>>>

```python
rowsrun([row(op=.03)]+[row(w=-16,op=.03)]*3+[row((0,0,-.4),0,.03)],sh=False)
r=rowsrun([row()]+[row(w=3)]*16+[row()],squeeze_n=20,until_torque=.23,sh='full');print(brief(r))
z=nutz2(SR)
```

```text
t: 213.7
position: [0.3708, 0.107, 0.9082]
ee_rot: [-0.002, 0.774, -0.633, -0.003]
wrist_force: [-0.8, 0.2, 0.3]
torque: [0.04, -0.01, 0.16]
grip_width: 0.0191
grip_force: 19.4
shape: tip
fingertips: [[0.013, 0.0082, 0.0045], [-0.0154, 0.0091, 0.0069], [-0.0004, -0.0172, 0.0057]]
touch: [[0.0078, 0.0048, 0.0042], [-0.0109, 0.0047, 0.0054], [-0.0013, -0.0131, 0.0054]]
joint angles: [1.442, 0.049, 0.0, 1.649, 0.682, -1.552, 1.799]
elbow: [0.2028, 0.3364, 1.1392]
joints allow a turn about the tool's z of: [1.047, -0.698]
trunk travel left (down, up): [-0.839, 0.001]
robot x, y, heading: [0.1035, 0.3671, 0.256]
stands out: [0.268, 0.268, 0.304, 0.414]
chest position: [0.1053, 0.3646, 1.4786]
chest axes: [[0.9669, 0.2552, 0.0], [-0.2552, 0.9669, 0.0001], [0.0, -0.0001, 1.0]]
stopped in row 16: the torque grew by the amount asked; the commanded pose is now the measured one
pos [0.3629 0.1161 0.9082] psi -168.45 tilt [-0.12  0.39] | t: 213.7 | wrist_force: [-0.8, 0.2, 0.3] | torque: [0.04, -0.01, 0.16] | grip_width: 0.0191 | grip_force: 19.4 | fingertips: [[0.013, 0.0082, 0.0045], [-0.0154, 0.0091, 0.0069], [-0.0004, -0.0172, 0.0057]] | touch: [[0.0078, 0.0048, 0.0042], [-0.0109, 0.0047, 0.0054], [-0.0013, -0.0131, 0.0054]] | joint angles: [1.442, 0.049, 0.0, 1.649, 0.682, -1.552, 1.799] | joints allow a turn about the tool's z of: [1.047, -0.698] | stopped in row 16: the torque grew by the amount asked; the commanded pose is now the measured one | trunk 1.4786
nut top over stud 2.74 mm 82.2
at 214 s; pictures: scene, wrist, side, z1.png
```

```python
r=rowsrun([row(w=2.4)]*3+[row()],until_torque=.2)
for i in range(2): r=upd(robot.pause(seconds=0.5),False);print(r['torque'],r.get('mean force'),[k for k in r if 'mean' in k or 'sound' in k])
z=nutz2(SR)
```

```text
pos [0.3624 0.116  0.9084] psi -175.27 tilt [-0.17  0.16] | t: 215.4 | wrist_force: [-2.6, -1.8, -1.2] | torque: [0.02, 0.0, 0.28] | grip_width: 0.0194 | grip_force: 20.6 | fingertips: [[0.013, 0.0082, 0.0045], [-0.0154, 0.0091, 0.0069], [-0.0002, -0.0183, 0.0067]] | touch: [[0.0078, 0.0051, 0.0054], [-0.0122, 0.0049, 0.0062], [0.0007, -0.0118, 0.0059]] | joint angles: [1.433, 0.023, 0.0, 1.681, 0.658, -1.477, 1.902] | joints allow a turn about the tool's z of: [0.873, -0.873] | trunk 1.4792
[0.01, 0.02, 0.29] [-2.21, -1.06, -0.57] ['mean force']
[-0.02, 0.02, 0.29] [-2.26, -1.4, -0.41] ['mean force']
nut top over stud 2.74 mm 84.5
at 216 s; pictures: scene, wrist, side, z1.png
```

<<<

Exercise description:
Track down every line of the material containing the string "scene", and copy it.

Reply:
at 214 s; pictures: scene, wrist, side, z1.png
at 216 s; pictures: scene, wrist, side, z1.png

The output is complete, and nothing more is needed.